Sample Compatibility & Compliance
This laser series interfaces natively with standard optomechanical breadboards (e.g., Thorlabs, Newport), OEM integration modules (including fiber-pigtailed collimators and free-space isolators), and vacuum-compatible optical tables. All units undergo factory calibration traceable to NIST-certified photodiode standards and are supplied with full test reports including power-vs-current curves, beam profile scans (ISO 11146-compliant), and spectral characterization (via high-resolution scanning Fabry–Pérot interferometry). The design supports operation in ISO Class 5 cleanroom environments and meets electromagnetic compatibility requirements per FCC Part 15 Subpart B and CE Directive 2014/30/EU. For regulated laboratories, firmware logs support audit trails compliant with FDA 21 CFR Part 11 when paired with validated data acquisition software.
Software & Data Management
CrystaLaser provides the CL-LaserControl GUI (Windows/Linux/macOS) for comprehensive device management—including setpoint ramping, thermal lock acquisition, noise spectrum analysis (FFT-based), and automated power stabilization routines. Raw telemetry (diode current, TEC voltage, photodiode feedback) is exportable in CSV and HDF5 formats. API libraries (C/C++, Python, LabVIEW) enable seamless integration into custom automation frameworks—particularly valuable for high-throughput semiconductor wafer inspection systems or adaptive optics wavefront correction loops. Optional firmware upgrades introduce GLP/GMP-aligned features: electronic signature authentication, user role-based access control, and immutable session logs with UTC timestamps.
Applications
- High-resolution absorption spectroscopy targeting rovibrational transitions of greenhouse gases (e.g., CO₂ at 1342 nm, CH₄ near 1313 nm) and isotopic tracers (¹³CO₂ at 1319 nm).
- Pump source for optical parametric oscillators (OPOs) and difference-frequency generation (DFG) stages extending coverage into mid-IR (3–12 µm) for standoff chemical detection.
- Stabilized reference beams in dual-comb interferometry, atomic clock interrogation (Rb/Dy optical lattices), and gravitational wave detector prototype alignment systems.
- Material processing of polymers and thin-film coatings where 1-µm–1.3-µm photons offer superior absorption vs. 10.6-µm CO₂ lasers—enabling low-heat-input micromachining of PET, PI, and ITO layers.
- Quantum memory protocols using rare-earth-doped crystals (e.g., Pr:YSO at 606 nm via 1047 nm pumping), where long coherence length ensures efficient photon-echo storage fidelity.
FAQ
What distinguishes the SLM version from the low-noise (LM) version?
The SLM variant incorporates intra-cavity etalons and extended cavity length control to enforce single-frequency operation with linewidth 300 m.
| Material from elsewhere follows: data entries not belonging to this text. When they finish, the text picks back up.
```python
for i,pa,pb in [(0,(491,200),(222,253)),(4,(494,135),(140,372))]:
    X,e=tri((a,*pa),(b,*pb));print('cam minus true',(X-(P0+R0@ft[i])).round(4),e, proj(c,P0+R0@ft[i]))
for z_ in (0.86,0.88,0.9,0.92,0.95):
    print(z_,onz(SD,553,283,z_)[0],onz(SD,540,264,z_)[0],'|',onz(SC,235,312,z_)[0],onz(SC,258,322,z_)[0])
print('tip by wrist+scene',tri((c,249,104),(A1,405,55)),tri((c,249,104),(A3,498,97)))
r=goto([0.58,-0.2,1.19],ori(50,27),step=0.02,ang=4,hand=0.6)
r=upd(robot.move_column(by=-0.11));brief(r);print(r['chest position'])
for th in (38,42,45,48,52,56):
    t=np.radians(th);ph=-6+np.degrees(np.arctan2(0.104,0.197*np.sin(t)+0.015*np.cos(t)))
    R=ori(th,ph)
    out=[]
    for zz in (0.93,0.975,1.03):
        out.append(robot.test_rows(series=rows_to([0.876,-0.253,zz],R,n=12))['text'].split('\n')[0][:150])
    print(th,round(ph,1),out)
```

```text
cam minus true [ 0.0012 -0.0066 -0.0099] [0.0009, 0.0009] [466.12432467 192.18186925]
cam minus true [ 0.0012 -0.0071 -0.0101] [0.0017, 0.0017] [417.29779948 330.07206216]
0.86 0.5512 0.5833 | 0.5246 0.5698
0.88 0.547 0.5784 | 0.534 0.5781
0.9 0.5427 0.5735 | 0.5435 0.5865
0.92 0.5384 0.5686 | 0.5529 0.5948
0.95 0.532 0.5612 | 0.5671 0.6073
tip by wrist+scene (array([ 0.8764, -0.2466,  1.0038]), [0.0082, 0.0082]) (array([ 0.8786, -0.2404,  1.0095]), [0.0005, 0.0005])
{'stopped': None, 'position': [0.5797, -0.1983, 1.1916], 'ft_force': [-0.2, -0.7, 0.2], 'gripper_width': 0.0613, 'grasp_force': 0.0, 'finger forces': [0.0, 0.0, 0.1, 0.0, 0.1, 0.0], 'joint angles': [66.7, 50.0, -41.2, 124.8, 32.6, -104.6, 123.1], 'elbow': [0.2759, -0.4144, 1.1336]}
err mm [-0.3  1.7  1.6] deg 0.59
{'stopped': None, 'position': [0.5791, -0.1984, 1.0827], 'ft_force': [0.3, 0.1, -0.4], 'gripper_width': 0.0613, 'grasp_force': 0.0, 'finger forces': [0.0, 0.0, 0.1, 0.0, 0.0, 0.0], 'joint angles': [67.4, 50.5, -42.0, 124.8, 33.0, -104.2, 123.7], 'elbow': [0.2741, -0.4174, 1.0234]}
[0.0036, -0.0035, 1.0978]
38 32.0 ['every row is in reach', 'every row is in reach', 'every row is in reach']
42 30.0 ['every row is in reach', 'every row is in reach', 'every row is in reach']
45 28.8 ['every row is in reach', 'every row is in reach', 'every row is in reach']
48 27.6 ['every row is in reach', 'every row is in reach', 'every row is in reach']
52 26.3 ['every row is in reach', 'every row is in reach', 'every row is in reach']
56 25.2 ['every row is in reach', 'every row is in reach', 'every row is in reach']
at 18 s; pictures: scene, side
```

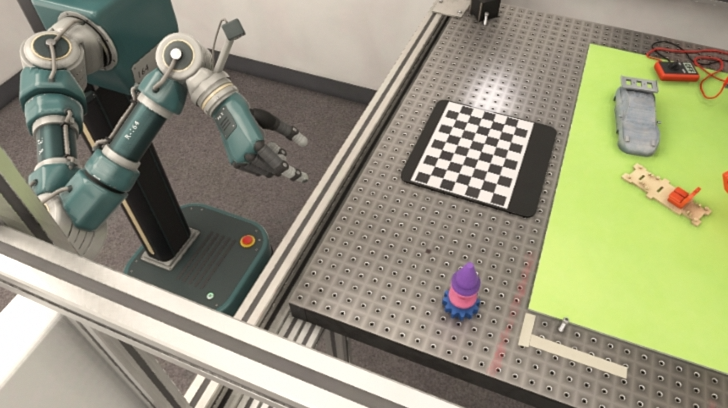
The LM version prioritizes amplitude stability and low broadband intensity noise (< 0.5% rms) but operates on multiple longitudinal modes (typical linewidth ~0.3 nm).
Can these lasers be fiber-coupled?
Yes—CrystaLaser offers factory-installed single-mode PM fiber pigtails (SMF-28 or polarization-maintaining Panda fiber) with FC/APC connectors and guaranteed coupling efficiency ≥ 65% (higher with custom AR coatings). Collimated free-space output remains standard.
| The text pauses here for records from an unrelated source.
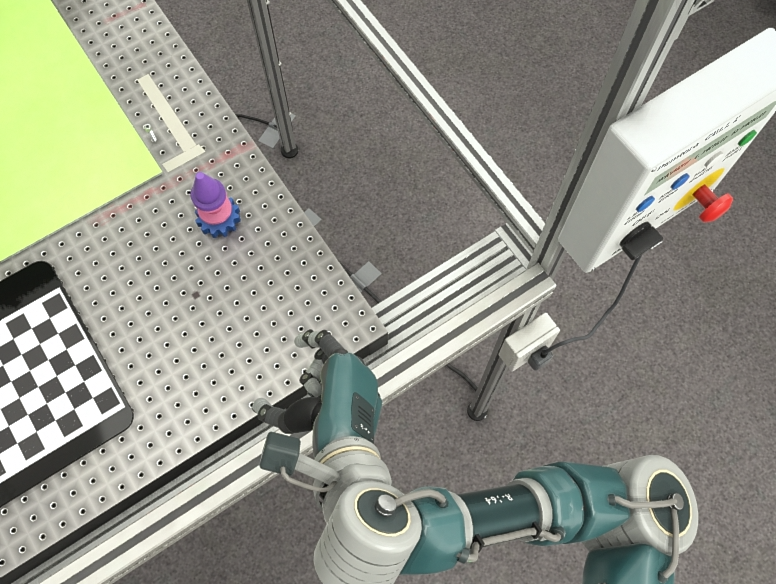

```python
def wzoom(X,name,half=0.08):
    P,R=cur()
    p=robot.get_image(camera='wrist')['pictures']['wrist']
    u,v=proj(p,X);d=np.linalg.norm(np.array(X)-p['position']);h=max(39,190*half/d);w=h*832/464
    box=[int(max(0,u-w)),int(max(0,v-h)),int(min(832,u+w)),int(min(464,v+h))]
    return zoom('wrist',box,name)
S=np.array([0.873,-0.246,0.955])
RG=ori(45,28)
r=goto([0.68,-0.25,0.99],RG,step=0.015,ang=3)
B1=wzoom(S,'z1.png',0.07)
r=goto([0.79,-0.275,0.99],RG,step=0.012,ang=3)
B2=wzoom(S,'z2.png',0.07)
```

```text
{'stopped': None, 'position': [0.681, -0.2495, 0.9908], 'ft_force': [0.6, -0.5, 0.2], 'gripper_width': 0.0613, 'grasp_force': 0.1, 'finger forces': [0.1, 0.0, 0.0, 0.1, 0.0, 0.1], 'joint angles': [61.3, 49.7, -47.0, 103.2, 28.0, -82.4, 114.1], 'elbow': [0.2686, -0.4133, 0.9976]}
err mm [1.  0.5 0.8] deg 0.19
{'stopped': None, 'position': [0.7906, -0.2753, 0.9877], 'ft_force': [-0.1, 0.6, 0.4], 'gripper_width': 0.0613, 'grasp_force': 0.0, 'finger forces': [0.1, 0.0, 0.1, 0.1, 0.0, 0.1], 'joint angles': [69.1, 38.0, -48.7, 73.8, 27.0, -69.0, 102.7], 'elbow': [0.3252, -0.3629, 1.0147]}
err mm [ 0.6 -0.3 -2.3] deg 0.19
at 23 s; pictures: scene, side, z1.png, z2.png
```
Is external temperature control required?
No—each unit integrates a precision thermoelectric cooler (TEC) and PID-controlled thermal management system. Ambient operation is supported from 15 °C to 30 °C; for sub-milliradian pointing stability, enclosure within a temperature-stabilized optical bench is recommended.
Do you provide wavelength calibration certificates?
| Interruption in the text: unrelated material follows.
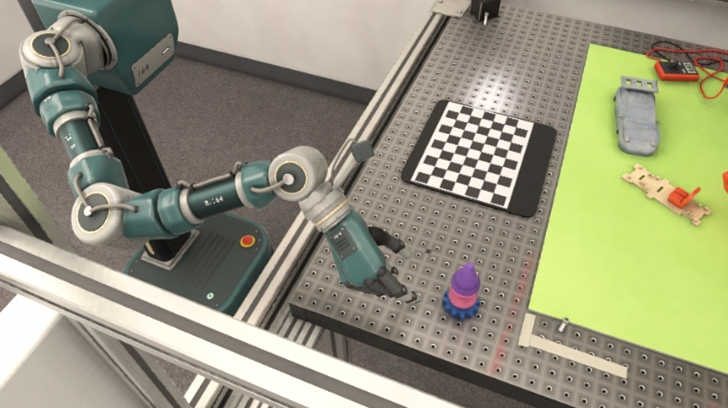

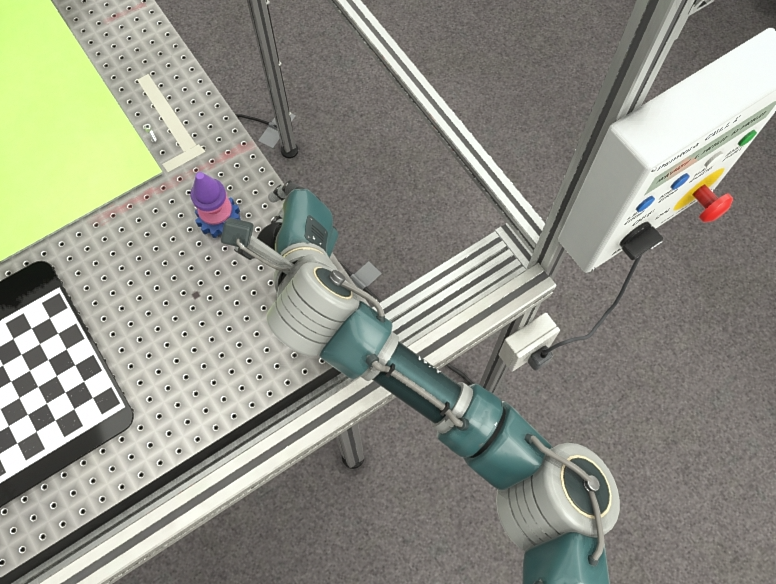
Yes—every unit ships with a NIST-traceable wavelength calibration report generated using a High-Finesse WS6-200 wavemeter (accuracy ±0.2 pm), along with beam quality (M²) and divergence validation per ISO 11146-1.
What is the typical warm-up time to achieve rated power stability?
Full thermal equilibrium and < 2% rms power stability are achieved within 15 minutes of cold start; ultra-stable configurations (< 0.25% over 24 h) require 45–60 minutes for optimal TEC settling and cavity mode locking.